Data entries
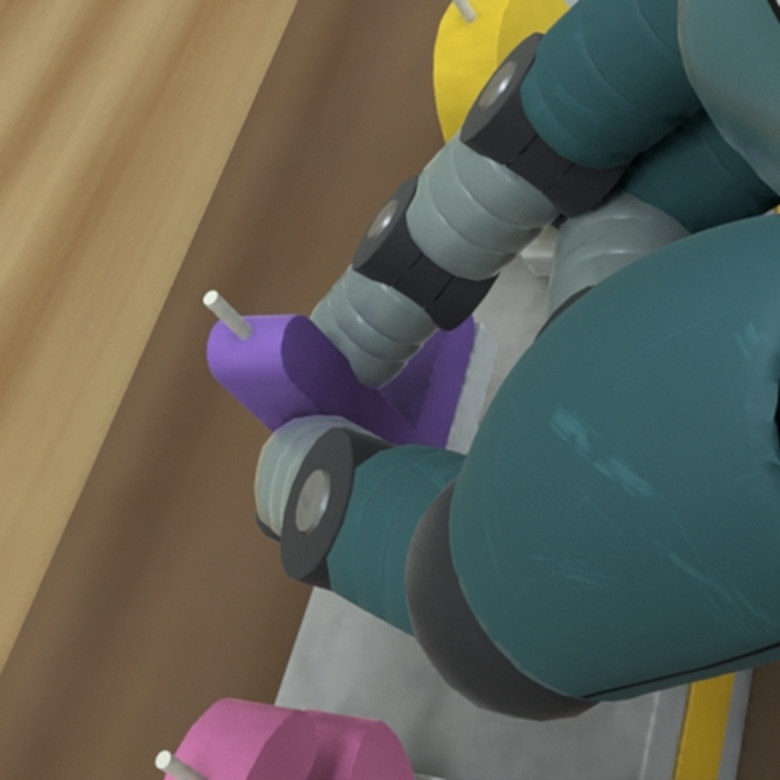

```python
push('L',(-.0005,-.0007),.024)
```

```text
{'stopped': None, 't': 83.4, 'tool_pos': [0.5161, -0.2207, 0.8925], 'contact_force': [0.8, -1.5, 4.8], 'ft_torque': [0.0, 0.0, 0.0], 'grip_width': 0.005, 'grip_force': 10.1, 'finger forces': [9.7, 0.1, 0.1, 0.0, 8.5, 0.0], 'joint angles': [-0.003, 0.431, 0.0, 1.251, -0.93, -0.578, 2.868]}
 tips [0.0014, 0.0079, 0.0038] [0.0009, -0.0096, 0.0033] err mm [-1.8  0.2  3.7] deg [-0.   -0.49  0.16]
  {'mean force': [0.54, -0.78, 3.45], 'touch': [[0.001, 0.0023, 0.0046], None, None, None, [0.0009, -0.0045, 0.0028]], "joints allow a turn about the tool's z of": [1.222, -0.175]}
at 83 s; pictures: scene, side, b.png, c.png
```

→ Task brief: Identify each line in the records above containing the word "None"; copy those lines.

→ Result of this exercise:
{'stopped': None, 't': 83.4, 'tool_pos': [0.5161, -0.2207, 0.8925], 'contact_force': [0.8, -1.5, 4.8], 'ft_torque': [0.0, 0.0, 0.0], 'grip_width': 0.005, 'grip_force': 10.1, 'finger forces': [9.7, 0.1, 0.1, 0.0, 8.5, 0.0], 'joint angles': [-0.003, 0.431, 0.0, 1.251, -0.93, -0.578, 2.868]}
  {'mean force': [0.54, -0.78, 3.45], 'touch': [[0.001, 0.0023, 0.0046], None, None, None, [0.0009, -0.0045, 0.0028]], "joints allow a turn about the tool's z of": [1.222, -0.175]}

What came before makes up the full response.